13 August 2006

Phood, Phiend and Phenomena

Yesterday I reclined (would someone please find a way to teach me, once and for all, how to use: lie/lay/lain/laid [OK. Enough, potty brains...]) in my stargazer chaise. It was a rare day, windy enough and with what must have been several other natural phenomena coinciding so as to produce a day in Maine, on the coast, in August, with absolutely no biting insects!

Later, I met up with my Fiend. We took a lovely walk on Marlboro Beach and saw 2 rainbows. One was a double. This beach is where we often walked with my dog, Willow. Fiend said they were Willow Wainbows...

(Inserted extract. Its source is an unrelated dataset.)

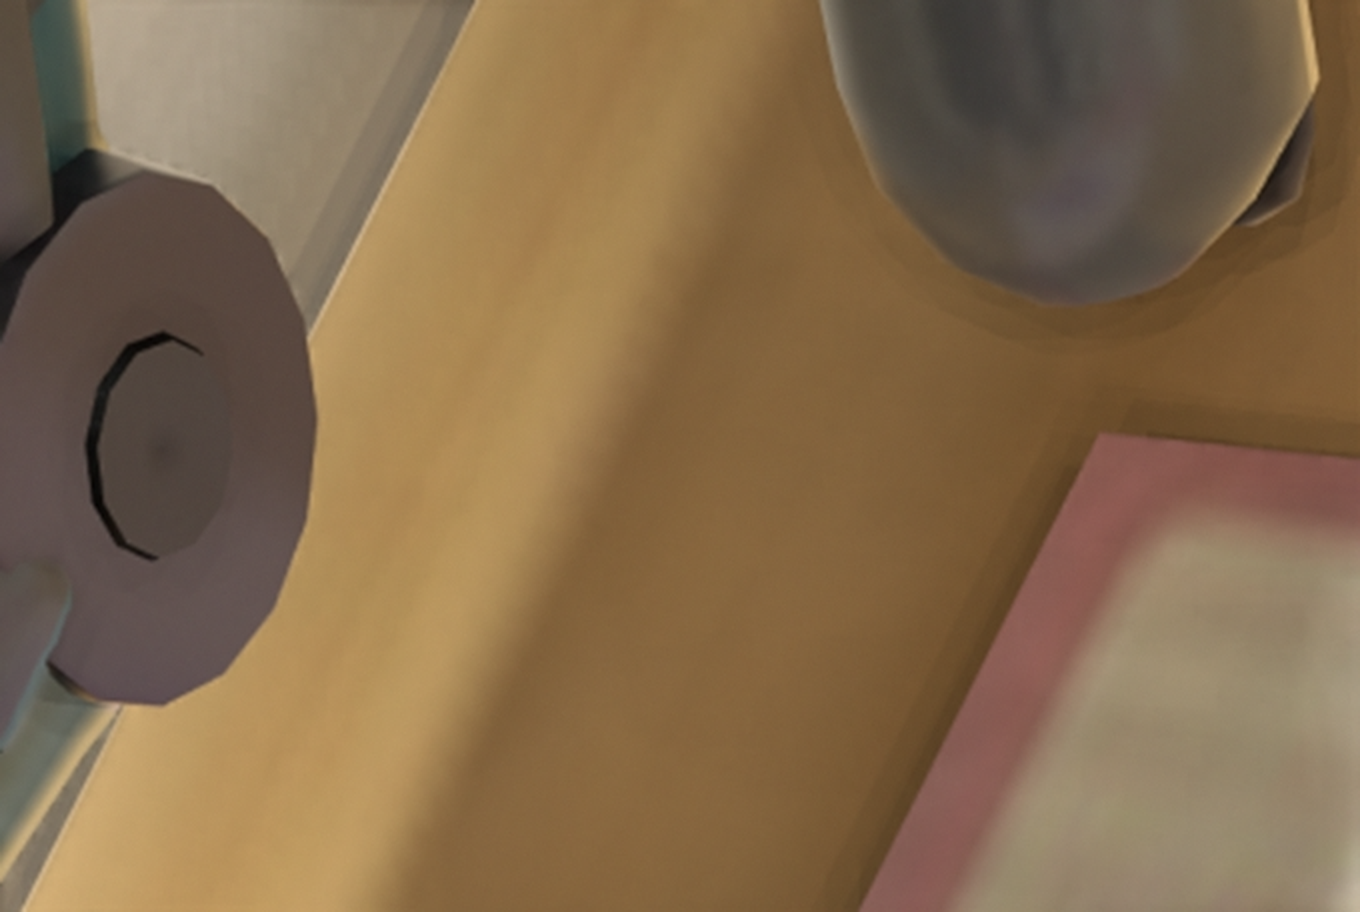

We had dinner at a gourmet vegan restaurant. We shared a tomato tart in an light, flakey filo dough, homemade breadsticks with olive oil and green olive butter (no dairy) and a “Pat and Mike” salad of fresh, local baby greens (we chose it in honor of Kate Hepburn, whom we both love, but we have no idea why the restaurant calls it that). I had their Bento Box: edamame, grilled tofu, nori rolls, baby bok choy and hiziki salad.


This is a traditional Japanese Bento Box

We each sipped soy milk lattes after dinner. Mine decafe. Fiend’s, leaded.

After the meal, we walked through town to the car and then we drove to the summit of Cadillac mountain. At 1,532 feet, it is the highest point along the North Atlantic seaboard. It was pushed up by Earth’s tectonic and volcanic forces millions of years ago. It was swarming like an ant hill with touristas. Summer is not the time to do this. Unless you are a tourista.

I drove us back to where my Fiend had left her car and as we were saying goodnight, I spotted a meteorite burning up in Earth’s atmosphere. I hurried home where I spotted several more earthgrazers before the moon rose. Earthgrazers are meteors that skim the top of Earth’s atmosphere sort of like a stone skipping across water. They appear when the radiant of a meteor shower is near the horizon, spewing meteoroids not down, but horizontally overhead.

The term meteor comes from the Greek meteoron, meaning phenomenon in the sky. Indeed.

3 comments:

Gwen said...

Oh, Darn! I forgot about the meteor shower! I was told about it on Friday by an online friend, and I forgot about it by Friday night. Sounds like you had a good day out!

Gwen

leslie joan linder said...

I don't know from lay, lie, etc. either. If someone tells you, tell me! ;)

Anonymous said...

From Dr. Grammar - Lie or Lay ?
The verb lay means "to place or set down." It always takes a direct object, the thing that is placed or set down. Examples: "I laid the magazine on the table." "I have laid the bike under the tree." The verb lie means "to recline." It does not take a direct object. Examples: "I will lie down around noon." "Let's go lie out on the grass."

So think of it as "I lIe down" and it might help. and I know that doesn't help with lain and laid - so just say
"I was lying" or "today I spent time lying out" Just don't say you were laid out!